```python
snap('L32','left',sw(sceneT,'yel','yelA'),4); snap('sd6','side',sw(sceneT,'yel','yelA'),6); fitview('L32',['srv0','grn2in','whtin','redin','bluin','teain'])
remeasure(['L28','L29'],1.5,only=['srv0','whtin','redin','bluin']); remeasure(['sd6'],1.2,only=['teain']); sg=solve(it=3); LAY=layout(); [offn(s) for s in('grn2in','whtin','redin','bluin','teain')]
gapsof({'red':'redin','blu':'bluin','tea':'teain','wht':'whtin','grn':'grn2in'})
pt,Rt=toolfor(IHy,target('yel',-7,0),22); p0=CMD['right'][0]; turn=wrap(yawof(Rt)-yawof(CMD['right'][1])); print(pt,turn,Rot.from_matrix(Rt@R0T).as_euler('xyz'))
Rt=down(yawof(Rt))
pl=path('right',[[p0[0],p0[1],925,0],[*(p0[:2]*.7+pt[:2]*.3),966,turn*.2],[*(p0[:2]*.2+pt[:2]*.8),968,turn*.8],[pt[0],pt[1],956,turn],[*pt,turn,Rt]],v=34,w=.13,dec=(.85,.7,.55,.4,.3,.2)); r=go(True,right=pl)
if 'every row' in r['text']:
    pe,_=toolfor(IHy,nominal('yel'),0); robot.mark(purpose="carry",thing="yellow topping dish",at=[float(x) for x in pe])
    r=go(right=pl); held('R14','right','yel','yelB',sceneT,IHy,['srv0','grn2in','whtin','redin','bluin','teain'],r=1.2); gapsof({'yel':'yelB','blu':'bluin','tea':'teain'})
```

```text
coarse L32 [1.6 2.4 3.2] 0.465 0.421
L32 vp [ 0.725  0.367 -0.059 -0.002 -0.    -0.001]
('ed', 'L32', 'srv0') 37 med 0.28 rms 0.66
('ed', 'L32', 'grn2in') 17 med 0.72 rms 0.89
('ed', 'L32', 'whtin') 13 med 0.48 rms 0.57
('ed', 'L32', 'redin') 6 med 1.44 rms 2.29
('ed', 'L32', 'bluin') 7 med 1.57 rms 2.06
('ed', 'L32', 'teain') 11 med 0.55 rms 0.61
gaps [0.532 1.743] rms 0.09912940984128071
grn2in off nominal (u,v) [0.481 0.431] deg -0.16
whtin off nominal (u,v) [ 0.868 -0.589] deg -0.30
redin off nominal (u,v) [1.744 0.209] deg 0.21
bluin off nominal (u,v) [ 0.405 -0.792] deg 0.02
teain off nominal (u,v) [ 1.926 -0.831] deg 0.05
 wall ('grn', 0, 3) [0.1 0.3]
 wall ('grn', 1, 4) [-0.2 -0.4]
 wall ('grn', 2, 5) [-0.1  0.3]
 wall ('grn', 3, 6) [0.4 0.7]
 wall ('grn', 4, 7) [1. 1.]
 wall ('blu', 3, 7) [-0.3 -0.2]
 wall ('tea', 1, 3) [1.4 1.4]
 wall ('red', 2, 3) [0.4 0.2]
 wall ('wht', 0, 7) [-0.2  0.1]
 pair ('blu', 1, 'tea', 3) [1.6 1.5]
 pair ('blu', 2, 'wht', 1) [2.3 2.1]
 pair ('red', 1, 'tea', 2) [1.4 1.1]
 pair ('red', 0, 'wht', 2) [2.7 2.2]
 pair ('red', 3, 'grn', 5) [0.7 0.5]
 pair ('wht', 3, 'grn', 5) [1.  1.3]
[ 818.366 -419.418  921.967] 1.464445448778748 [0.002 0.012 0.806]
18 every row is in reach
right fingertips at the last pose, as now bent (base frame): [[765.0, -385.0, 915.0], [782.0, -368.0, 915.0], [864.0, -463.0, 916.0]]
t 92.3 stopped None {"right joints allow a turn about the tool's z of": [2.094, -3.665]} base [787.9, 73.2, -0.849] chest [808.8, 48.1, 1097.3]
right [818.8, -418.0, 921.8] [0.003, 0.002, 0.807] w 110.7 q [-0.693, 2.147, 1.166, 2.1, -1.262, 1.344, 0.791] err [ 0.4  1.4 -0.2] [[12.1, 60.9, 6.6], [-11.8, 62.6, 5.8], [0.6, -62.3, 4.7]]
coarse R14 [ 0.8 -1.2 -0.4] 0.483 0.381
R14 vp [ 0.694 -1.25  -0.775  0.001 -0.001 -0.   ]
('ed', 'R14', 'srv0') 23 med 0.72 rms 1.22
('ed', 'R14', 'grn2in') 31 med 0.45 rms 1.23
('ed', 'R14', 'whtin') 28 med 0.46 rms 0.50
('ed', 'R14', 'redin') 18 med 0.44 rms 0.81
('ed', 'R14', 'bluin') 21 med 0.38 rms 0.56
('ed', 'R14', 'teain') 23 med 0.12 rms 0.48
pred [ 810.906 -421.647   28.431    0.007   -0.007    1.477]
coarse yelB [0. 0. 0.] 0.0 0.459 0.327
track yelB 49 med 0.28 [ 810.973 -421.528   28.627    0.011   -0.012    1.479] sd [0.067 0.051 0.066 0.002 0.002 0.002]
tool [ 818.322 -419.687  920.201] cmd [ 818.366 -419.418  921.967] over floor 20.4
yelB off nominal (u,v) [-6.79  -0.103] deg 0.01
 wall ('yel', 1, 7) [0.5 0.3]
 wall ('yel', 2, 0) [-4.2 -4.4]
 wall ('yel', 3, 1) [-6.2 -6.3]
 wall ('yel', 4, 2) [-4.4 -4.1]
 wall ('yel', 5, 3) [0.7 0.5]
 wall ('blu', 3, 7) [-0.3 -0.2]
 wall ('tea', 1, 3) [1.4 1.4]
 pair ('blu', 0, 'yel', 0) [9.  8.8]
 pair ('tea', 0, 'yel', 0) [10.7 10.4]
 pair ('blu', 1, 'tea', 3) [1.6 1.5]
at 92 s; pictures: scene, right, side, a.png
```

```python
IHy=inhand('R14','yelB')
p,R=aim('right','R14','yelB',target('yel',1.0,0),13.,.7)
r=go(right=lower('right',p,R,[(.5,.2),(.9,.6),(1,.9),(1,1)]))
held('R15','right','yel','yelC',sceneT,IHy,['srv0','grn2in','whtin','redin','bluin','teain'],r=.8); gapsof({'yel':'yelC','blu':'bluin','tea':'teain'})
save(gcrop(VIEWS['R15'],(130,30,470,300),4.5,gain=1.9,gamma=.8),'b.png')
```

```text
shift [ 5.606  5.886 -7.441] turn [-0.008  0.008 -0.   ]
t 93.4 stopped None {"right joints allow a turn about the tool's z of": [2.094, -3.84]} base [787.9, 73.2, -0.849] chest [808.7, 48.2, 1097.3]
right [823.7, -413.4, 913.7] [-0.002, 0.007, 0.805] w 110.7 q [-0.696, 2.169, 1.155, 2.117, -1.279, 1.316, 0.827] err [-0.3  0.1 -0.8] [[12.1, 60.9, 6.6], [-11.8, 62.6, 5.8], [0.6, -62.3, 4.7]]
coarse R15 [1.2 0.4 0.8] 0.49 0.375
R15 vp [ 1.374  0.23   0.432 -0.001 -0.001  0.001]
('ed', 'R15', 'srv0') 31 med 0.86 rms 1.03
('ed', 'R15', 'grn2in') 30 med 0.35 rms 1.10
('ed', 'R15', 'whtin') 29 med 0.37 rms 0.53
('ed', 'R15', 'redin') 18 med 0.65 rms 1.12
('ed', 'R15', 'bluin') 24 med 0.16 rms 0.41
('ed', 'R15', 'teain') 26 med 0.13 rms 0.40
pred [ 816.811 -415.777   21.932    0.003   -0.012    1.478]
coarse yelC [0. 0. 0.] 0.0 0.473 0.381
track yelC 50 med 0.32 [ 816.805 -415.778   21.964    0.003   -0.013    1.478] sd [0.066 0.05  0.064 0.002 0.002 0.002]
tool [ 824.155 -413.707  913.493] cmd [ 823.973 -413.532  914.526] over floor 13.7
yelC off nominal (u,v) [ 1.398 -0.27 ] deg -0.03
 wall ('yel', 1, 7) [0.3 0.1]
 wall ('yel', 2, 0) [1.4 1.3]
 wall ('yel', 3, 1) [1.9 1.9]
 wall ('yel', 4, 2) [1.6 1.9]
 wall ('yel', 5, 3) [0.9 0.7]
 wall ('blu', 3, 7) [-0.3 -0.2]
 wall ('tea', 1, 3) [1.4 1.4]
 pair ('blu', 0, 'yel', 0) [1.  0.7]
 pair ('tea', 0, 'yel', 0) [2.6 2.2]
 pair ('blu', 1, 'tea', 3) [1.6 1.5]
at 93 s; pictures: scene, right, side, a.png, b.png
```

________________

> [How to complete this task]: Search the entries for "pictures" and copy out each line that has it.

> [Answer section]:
at 92 s; pictures: scene, right, side, a.png
at 93 s; pictures: scene, right, side, a.png, b.png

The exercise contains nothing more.